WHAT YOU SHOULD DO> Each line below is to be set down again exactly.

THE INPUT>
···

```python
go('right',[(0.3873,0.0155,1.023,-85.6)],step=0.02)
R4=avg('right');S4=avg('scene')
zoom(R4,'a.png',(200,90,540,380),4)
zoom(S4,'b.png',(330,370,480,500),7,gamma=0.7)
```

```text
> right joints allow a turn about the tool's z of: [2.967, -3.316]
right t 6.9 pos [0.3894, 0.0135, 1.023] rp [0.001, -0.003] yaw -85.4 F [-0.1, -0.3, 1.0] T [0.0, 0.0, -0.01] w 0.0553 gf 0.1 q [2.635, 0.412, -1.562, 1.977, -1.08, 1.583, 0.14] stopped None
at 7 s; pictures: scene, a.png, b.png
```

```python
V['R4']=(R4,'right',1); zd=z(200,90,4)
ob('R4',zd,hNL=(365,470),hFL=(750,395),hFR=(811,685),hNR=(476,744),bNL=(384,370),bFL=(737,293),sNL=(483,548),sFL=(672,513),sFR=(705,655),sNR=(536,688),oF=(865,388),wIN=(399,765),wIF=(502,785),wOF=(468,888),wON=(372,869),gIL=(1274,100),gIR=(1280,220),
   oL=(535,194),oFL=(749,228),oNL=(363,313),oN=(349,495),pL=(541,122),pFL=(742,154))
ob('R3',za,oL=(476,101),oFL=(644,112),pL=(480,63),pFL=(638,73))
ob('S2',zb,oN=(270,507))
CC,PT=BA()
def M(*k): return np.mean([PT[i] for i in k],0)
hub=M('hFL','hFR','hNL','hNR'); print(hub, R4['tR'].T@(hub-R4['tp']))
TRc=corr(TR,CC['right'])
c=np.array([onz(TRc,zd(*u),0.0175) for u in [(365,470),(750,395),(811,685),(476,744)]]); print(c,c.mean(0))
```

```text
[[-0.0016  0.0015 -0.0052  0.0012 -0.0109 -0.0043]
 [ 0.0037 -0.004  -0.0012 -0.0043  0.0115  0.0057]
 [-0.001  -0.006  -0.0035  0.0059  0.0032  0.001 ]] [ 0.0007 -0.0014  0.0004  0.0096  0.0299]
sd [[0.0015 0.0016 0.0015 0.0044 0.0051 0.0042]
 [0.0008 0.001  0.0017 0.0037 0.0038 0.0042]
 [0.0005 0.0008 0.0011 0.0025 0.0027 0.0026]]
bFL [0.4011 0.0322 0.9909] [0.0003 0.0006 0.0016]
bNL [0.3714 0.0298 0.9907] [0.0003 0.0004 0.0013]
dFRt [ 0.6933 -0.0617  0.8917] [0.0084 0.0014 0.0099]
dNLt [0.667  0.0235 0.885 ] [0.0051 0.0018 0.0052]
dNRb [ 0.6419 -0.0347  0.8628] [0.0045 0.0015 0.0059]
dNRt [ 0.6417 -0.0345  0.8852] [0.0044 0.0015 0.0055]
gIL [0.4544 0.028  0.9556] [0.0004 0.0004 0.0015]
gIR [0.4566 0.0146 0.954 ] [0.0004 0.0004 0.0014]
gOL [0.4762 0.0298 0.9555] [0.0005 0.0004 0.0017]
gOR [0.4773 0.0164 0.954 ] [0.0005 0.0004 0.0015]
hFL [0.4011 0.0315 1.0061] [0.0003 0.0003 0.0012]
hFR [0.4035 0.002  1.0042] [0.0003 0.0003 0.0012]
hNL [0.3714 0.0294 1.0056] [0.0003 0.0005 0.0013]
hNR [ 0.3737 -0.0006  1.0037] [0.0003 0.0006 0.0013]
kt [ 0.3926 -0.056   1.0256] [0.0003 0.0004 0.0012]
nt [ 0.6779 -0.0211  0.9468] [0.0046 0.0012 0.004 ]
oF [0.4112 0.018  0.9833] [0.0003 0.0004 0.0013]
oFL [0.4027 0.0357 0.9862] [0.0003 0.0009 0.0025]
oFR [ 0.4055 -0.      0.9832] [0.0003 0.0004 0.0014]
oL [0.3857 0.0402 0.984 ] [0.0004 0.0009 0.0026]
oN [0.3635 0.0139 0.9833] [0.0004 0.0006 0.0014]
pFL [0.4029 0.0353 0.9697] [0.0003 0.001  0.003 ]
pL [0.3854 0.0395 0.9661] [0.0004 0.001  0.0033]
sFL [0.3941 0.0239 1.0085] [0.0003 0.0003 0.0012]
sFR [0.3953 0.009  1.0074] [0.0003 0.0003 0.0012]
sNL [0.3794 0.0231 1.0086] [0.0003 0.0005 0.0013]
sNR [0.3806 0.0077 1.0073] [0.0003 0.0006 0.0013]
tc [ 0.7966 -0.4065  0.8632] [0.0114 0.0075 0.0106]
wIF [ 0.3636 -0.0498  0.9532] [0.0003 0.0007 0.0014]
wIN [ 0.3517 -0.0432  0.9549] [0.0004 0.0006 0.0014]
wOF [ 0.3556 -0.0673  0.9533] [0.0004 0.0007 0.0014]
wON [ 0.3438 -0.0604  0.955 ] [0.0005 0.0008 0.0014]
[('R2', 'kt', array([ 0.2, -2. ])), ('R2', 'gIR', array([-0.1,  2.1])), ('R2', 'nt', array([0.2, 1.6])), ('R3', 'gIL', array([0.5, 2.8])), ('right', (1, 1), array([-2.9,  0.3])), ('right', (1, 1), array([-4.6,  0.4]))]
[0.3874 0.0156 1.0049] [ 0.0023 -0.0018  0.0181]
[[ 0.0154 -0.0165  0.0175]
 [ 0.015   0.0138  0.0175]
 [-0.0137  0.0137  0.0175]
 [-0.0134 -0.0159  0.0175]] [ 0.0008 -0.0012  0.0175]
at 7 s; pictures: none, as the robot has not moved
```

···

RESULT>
```python
go('right',[(0.3873,0.0155,1.023,-85.6)],step=0.02)
R4=avg('right');S4=avg('scene')
zoom(R4,'a.png',(200,90,540,380),4)
zoom(S4,'b.png',(330,370,480,500),7,gamma=0.7)
```

```text
> right joints allow a turn about the tool's z of: [2.967, -3.316]
right t 6.9 pos [0.3894, 0.0135, 1.023] rp [0.001, -0.003] yaw -85.4 F [-0.1, -0.3, 1.0] T [0.0, 0.0, -0.01] w 0.0553 gf 0.1 q [2.635, 0.412, -1.562, 1.977, -1.08, 1.583, 0.14] stopped None
at 7 s; pictures: scene, a.png, b.png
```

```python
V['R4']=(R4,'right',1); zd=z(200,90,4)
ob('R4',zd,hNL=(365,470),hFL=(750,395),hFR=(811,685),hNR=(476,744),bNL=(384,370),bFL=(737,293),sNL=(483,548),sFL=(672,513),sFR=(705,655),sNR=(536,688),oF=(865,388),wIN=(399,765),wIF=(502,785),wOF=(468,888),wON=(372,869),gIL=(1274,100),gIR=(1280,220),
   oL=(535,194),oFL=(749,228),oNL=(363,313),oN=(349,495),pL=(541,122),pFL=(742,154))
ob('R3',za,oL=(476,101),oFL=(644,112),pL=(480,63),pFL=(638,73))
ob('S2',zb,oN=(270,507))
CC,PT=BA()
def M(*k): return np.mean([PT[i] for i in k],0)
hub=M('hFL','hFR','hNL','hNR'); print(hub, R4['tR'].T@(hub-R4['tp']))
TRc=corr(TR,CC['right'])
c=np.array([onz(TRc,zd(*u),0.0175) for u in [(365,470),(750,395),(811,685),(476,744)]]); print(c,c.mean(0))
```

```text
[[-0.0016  0.0015 -0.0052  0.0012 -0.0109 -0.0043]
 [ 0.0037 -0.004  -0.0012 -0.0043  0.0115  0.0057]
 [-0.001  -0.006  -0.0035  0.0059  0.0032  0.001 ]] [ 0.0007 -0.0014  0.0004  0.0096  0.0299]
sd [[0.0015 0.0016 0.0015 0.0044 0.0051 0.0042]
 [0.0008 0.001  0.0017 0.0037 0.0038 0.0042]
 [0.0005 0.0008 0.0011 0.0025 0.0027 0.0026]]
bFL [0.4011 0.0322 0.9909] [0.0003 0.0006 0.0016]
bNL [0.3714 0.0298 0.9907] [0.0003 0.0004 0.0013]
dFRt [ 0.6933 -0.0617  0.8917] [0.0084 0.0014 0.0099]
dNLt [0.667  0.0235 0.885 ] [0.0051 0.0018 0.0052]
dNRb [ 0.6419 -0.0347  0.8628] [0.0045 0.0015 0.0059]
dNRt [ 0.6417 -0.0345  0.8852] [0.0044 0.0015 0.0055]
gIL [0.4544 0.028  0.9556] [0.0004 0.0004 0.0015]
gIR [0.4566 0.0146 0.954 ] [0.0004 0.0004 0.0014]
gOL [0.4762 0.0298 0.9555] [0.0005 0.0004 0.0017]
gOR [0.4773 0.0164 0.954 ] [0.0005 0.0004 0.0015]
hFL [0.4011 0.0315 1.0061] [0.0003 0.0003 0.0012]
hFR [0.4035 0.002  1.0042] [0.0003 0.0003 0.0012]
hNL [0.3714 0.0294 1.0056] [0.0003 0.0005 0.0013]
hNR [ 0.3737 -0.0006  1.0037] [0.0003 0.0006 0.0013]
kt [ 0.3926 -0.056   1.0256] [0.0003 0.0004 0.0012]
nt [ 0.6779 -0.0211  0.9468] [0.0046 0.0012 0.004 ]
oF [0.4112 0.018  0.9833] [0.0003 0.0004 0.0013]
oFL [0.4027 0.0357 0.9862] [0.0003 0.0009 0.0025]
oFR [ 0.4055 -0.      0.9832] [0.0003 0.0004 0.0014]
oL [0.3857 0.0402 0.984 ] [0.0004 0.0009 0.0026]
oN [0.3635 0.0139 0.9833] [0.0004 0.0006 0.0014]
pFL [0.4029 0.0353 0.9697] [0.0003 0.001  0.003 ]
pL [0.3854 0.0395 0.9661] [0.0004 0.001  0.0033]
sFL [0.3941 0.0239 1.0085] [0.0003 0.0003 0.0012]
sFR [0.3953 0.009  1.0074] [0.0003 0.0003 0.0012]
sNL [0.3794 0.0231 1.0086] [0.0003 0.0005 0.0013]
sNR [0.3806 0.0077 1.0073] [0.0003 0.0006 0.0013]
tc [ 0.7966 -0.4065  0.8632] [0.0114 0.0075 0.0106]
wIF [ 0.3636 -0.0498  0.9532] [0.0003 0.0007 0.0014]
wIN [ 0.3517 -0.0432  0.9549] [0.0004 0.0006 0.0014]
wOF [ 0.3556 -0.0673  0.9533] [0.0004 0.0007 0.0014]
wON [ 0.3438 -0.0604  0.955 ] [0.0005 0.0008 0.0014]
[('R2', 'kt', array([ 0.2, -2. ])), ('R2', 'gIR', array([-0.1,  2.1])), ('R2', 'nt', array([0.2, 1.6])), ('R3', 'gIL', array([0.5, 2.8])), ('right', (1, 1), array([-2.9,  0.3])), ('right', (1, 1), array([-4.6,  0.4]))]
[0.3874 0.0156 1.0049] [ 0.0023 -0.0018  0.0181]
[[ 0.0154 -0.0165  0.0175]
 [ 0.015   0.0138  0.0175]
 [-0.0137  0.0137  0.0175]
 [-0.0134 -0.0159  0.0175]] [ 0.0008 -0.0012  0.0175]
at 7 s; pictures: none, as the robot has not moved
```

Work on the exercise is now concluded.